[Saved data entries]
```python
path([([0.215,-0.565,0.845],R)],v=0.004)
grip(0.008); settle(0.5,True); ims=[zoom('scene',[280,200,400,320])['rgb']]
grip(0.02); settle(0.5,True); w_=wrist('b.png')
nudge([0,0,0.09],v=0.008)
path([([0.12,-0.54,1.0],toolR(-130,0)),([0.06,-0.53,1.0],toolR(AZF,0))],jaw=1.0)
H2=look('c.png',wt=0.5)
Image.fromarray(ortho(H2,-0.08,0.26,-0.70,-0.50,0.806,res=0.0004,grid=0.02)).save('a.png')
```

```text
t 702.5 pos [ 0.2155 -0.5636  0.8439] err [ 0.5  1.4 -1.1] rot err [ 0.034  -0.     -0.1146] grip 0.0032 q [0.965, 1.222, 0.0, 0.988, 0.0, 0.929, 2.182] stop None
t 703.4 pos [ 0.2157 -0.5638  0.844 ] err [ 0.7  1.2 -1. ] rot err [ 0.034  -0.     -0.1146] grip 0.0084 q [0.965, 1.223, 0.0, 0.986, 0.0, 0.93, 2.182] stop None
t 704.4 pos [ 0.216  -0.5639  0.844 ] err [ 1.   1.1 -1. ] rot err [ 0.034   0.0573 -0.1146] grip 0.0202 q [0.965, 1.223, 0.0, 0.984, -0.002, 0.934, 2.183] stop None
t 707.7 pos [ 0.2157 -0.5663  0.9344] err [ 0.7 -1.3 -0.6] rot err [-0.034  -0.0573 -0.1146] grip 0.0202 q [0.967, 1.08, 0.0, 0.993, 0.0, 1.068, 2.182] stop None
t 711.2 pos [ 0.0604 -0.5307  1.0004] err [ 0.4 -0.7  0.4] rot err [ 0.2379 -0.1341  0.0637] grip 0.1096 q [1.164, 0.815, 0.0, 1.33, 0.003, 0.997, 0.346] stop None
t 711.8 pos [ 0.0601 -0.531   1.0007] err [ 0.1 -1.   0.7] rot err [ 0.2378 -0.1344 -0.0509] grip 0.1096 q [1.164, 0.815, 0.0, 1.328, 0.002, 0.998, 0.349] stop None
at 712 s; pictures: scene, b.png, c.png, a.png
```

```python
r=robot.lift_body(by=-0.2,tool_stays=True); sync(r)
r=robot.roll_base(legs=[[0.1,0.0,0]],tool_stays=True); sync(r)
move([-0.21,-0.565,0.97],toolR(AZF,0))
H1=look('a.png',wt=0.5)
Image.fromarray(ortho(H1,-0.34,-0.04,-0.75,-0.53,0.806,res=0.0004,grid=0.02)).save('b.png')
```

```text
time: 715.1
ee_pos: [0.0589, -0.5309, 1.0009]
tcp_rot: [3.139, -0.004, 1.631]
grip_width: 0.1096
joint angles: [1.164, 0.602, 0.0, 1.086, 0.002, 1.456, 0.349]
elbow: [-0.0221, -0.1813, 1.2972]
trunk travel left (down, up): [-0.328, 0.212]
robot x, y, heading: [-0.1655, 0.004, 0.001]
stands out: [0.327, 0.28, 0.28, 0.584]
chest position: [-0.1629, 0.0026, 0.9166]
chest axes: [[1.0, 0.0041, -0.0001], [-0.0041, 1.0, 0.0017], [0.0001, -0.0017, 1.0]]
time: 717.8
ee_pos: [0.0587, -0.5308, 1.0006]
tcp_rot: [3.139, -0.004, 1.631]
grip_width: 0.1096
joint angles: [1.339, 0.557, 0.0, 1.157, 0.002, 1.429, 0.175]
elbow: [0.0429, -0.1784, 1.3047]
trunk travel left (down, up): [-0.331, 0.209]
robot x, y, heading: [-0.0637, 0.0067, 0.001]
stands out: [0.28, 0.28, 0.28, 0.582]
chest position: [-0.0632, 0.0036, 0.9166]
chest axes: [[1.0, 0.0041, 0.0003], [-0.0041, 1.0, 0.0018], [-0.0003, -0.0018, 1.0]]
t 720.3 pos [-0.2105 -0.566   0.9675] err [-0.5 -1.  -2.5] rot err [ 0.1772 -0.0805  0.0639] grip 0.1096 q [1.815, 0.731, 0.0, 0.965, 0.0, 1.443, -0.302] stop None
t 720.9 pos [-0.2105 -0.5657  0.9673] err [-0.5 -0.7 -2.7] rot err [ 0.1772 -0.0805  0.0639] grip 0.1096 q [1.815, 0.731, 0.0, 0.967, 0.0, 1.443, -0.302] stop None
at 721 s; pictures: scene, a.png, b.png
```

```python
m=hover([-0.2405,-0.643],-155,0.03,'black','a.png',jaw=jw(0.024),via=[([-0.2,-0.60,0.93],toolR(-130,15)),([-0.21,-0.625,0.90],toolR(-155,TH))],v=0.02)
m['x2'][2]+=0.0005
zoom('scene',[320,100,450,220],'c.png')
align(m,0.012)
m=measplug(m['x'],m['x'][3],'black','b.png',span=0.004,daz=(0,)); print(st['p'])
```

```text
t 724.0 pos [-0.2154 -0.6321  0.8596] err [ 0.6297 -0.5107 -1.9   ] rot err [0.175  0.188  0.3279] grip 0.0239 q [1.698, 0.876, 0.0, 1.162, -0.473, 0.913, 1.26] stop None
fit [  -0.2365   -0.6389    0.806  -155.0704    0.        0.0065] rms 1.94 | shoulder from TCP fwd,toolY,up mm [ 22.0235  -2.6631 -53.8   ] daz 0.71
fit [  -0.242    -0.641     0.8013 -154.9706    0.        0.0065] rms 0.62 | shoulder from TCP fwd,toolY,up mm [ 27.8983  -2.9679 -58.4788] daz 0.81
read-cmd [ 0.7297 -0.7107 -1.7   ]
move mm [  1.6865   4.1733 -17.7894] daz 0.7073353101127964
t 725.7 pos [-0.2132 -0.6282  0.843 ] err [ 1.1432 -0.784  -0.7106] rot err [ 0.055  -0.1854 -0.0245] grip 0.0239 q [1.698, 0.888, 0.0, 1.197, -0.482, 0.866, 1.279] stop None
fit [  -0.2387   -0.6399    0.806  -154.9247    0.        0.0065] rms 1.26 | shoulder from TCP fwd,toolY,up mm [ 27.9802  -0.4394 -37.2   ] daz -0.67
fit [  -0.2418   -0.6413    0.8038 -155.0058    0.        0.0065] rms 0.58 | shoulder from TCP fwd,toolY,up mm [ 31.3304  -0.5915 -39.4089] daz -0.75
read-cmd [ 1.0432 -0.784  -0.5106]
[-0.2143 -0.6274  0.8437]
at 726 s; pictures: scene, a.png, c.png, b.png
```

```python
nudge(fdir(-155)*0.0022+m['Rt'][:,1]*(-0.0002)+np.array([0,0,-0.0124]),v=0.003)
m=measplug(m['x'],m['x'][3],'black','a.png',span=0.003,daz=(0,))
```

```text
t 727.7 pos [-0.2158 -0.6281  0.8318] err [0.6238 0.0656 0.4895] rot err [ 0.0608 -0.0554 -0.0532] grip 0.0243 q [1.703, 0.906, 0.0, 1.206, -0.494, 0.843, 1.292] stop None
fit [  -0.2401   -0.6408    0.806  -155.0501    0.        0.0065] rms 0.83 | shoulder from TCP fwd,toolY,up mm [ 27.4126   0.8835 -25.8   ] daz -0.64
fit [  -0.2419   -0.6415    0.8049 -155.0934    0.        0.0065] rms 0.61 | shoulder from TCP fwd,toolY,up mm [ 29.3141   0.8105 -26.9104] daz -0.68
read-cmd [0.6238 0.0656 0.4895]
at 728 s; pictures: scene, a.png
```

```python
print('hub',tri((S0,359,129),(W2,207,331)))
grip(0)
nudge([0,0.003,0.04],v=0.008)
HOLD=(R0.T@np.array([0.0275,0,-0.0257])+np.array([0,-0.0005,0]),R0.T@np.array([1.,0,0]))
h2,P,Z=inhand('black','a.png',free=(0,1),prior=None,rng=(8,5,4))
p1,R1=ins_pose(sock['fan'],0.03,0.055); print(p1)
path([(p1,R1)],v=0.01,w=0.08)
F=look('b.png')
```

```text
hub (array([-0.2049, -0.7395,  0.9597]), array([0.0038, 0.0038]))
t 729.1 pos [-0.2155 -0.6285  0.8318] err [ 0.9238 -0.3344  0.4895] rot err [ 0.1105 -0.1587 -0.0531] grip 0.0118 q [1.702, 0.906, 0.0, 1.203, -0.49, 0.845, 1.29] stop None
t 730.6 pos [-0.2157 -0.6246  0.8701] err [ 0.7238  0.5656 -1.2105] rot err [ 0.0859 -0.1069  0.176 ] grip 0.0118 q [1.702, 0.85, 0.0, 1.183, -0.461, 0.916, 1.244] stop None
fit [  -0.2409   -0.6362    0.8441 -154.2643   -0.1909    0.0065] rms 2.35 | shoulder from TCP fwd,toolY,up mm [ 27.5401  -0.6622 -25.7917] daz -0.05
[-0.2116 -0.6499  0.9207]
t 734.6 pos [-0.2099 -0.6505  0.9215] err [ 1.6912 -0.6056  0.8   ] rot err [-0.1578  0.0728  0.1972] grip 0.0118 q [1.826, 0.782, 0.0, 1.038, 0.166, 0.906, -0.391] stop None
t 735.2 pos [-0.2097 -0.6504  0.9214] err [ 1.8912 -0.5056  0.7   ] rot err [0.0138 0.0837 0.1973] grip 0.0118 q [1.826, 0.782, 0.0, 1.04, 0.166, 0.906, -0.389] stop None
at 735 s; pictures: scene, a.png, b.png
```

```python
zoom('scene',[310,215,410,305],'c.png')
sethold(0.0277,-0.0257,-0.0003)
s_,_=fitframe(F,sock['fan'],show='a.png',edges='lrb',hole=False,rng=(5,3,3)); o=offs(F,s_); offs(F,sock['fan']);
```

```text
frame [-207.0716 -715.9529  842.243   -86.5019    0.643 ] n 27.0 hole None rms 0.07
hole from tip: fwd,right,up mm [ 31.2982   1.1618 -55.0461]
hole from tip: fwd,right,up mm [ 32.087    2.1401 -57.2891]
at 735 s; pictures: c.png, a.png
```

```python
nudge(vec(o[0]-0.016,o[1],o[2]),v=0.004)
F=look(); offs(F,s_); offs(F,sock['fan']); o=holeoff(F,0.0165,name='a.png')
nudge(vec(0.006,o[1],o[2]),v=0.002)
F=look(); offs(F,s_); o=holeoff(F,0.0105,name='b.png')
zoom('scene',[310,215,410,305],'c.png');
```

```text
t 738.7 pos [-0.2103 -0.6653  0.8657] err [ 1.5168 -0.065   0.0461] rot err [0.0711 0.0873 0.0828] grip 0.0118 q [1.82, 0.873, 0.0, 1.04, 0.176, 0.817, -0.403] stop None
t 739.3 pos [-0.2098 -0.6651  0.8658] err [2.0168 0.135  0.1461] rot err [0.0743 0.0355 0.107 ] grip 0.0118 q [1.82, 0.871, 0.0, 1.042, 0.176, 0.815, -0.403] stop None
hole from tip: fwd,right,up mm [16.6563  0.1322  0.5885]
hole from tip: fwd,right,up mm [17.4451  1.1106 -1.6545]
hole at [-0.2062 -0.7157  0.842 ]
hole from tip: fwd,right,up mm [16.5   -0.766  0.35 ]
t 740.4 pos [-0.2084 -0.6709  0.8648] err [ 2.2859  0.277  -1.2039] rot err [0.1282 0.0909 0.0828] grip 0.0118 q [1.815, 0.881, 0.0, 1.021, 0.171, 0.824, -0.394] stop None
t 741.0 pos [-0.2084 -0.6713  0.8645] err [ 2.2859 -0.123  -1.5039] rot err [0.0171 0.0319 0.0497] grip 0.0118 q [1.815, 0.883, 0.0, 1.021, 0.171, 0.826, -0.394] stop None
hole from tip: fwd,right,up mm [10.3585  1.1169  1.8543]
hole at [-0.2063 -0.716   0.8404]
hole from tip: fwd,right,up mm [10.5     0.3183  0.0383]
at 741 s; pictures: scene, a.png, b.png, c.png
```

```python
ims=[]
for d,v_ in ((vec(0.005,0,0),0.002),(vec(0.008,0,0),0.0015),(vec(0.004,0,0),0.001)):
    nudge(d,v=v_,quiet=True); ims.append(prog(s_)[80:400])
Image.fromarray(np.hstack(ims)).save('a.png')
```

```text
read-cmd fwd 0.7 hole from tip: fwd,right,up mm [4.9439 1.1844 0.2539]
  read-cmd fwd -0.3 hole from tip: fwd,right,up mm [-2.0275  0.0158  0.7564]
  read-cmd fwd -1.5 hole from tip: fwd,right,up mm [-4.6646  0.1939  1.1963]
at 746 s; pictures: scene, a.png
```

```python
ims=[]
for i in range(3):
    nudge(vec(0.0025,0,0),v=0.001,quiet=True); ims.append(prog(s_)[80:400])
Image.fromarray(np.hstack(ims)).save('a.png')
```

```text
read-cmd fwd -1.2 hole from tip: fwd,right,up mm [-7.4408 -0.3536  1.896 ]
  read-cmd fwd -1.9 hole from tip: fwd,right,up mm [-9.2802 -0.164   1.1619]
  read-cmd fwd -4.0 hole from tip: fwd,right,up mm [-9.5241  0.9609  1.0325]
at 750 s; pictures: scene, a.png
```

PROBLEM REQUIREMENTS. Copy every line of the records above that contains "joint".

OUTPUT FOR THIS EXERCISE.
joint angles: [1.164, 0.602, 0.0, 1.086, 0.002, 1.456, 0.349]
joint angles: [1.339, 0.557, 0.0, 1.157, 0.002, 1.429, 0.175]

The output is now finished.